В круг моих обязанностей входит также поддержание чистоты и порядка в моей комнате. Каждое утро я проветриваю постель. Каждый вечер наливаю свежую воду в два кувшина. Отец указывает, насколько широко должно быть открыто окно ночью. Мытье полов является, однако, делом Эммы, одной из наших служанок. Летом я встаю в шесть часов, а зимой — в семь и ложусь спать в восемь или соответственно в девять часов вечера. Иногда отец поднимает меня среди ночи, когда, например, жеребится кобыла, или благородные олени забираются в наш огород, или как тогда, в 1906 году, когда горел каретный сарай. Утром следующего дня мне разрешается поспать подольше, ровно столько, сколько времени заняло ночное происшествие.
Отец говорит мало, а мать — еще меньше в присутствии отца.
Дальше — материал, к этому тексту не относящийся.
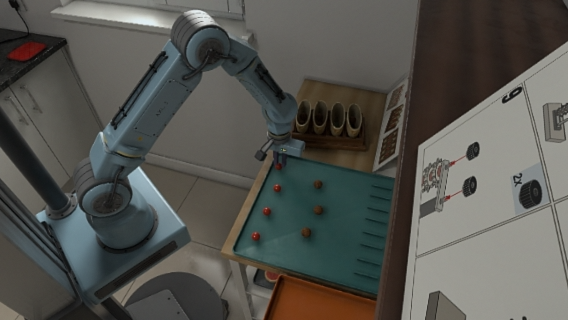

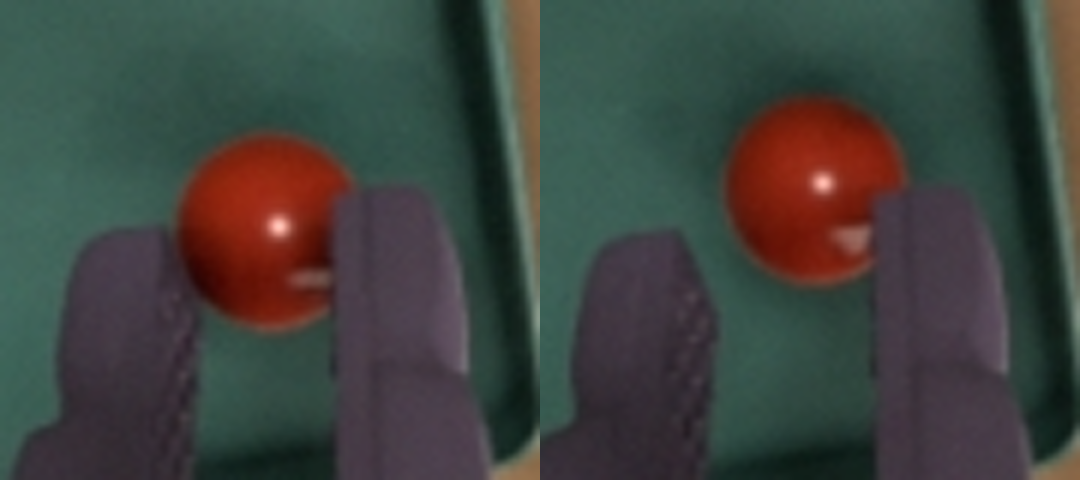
Если она остается одна, то иногда поет, и голос у нее прекрасный. Но истории она мне не рассказывает — это делает Глубалке, если поблизости нет отца и матери и работа уже закончена. Глубалке рассказывает о войне и кайзере и о своем брате, который зарубил свою жену. «Он ударил ее в висок, — рассказывает он, — и не чем иным, как топором. Ибо она его обманула, а когда один человек обманывает другого, его нужно ударить топором по черепу. Это и есть справедливость».
«И это действительно справедливость?» — спрашиваю я отца. А он отвечает: «Это — справедливость батраков и слуг!»
У учителя Франзена голос как у старой бабы. При этом ему не более двадцати пяти лет, и у него светло-голубые глаза и розовая, как у поросенка, кожа. Руки его находятся в постоянном движении, и иногда кажется, что они летают одна вокруг другой, как птицы. Он не ходит — кажется, что он ползает. «Он боится меня», — говорю я отцу. «Чепуха, — отвечает он, — с чего ты это взял?» «Он боится меня, — говорю я, — потому что я твой сын — сын управляющего поместьем».